Having read the WSJ for 60 years I find Ms Finley's article like something out of the National Enquirer. I suppose there is an extreme libertarian position that would abolish the FDA and all government regulations but as a libertarian myself I would like to see objective scientific evaluation of treatments and drugs before I consume them. Thank you for taking the time to evaluate this article.
Did you not do the basic research to find out that the BLA was based on the OLE study at 3 years and the cMRIs collected during that time? No PUL data was included in the BLA, and the BLA wasn't based on the primary endpoint of HOPE-2. Research Soslow et al 2023 to learn about the natural history they're comparing against, and why the scientists previously in charge of the FDA thought it compelling enough to submit a BLA based on cardiomyopathy and not skeletal muscle.
Sensible Medicine is a media to promote specific doctors/politics or medical practices? I do not know Dr. Prasad and am looking for medicine here—not politics. Thank you TiredMedStudent, for a comment based on medical perspectives and not promoting politics.
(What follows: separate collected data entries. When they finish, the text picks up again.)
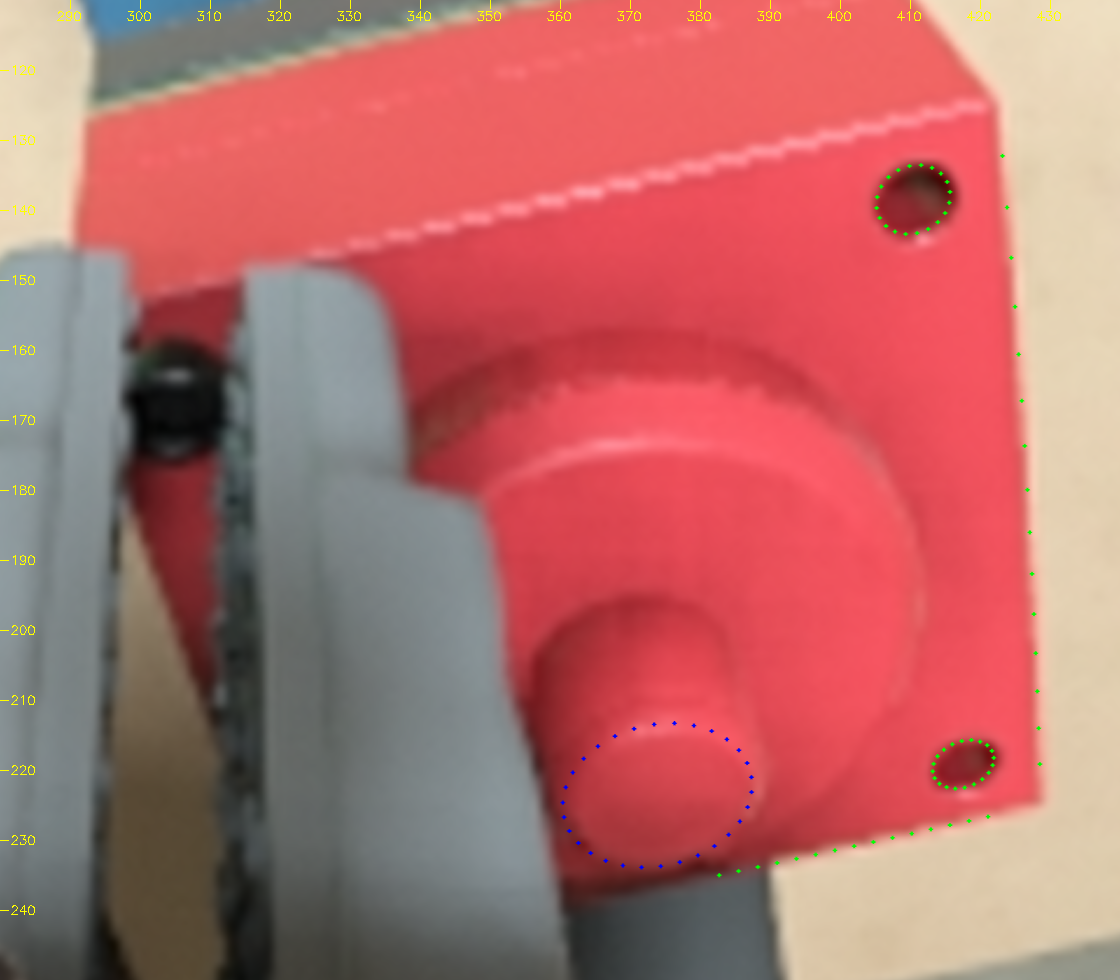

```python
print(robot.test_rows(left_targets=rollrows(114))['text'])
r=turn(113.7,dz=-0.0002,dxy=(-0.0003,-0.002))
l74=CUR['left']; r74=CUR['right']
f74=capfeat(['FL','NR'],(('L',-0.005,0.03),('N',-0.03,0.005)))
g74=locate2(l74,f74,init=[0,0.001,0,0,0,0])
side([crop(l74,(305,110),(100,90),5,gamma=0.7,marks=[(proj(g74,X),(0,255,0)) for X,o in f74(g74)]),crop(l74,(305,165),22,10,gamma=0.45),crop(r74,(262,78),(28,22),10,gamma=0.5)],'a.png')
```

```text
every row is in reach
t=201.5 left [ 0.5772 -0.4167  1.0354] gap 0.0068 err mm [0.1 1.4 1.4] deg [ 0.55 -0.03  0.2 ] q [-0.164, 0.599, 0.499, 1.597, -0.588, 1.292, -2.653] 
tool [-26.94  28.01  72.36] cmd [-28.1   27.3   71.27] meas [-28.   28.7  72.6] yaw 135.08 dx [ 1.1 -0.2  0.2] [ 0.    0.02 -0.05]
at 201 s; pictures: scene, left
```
Maybe you need a little more context before making a comment. Dr Prasad actually is very thoughtful and nuanced… im a medical provider but by no means an expert in reading studies… I read the WSJ article and I was inclined to side with the WSJ based on the article (even though I like Dr Prasad)… so I’m glad there was a balanced review of the decision that addressed some of the info in the WSJ article. Dr Mandrola is a lot more credible in reviewing this situation than a WSJ reporter. I think the back and forth conversation is super enlightening and I’m continuing to learn. Thanks Dr Mandrola. This isn’t political- it’s the art of debate of ideas.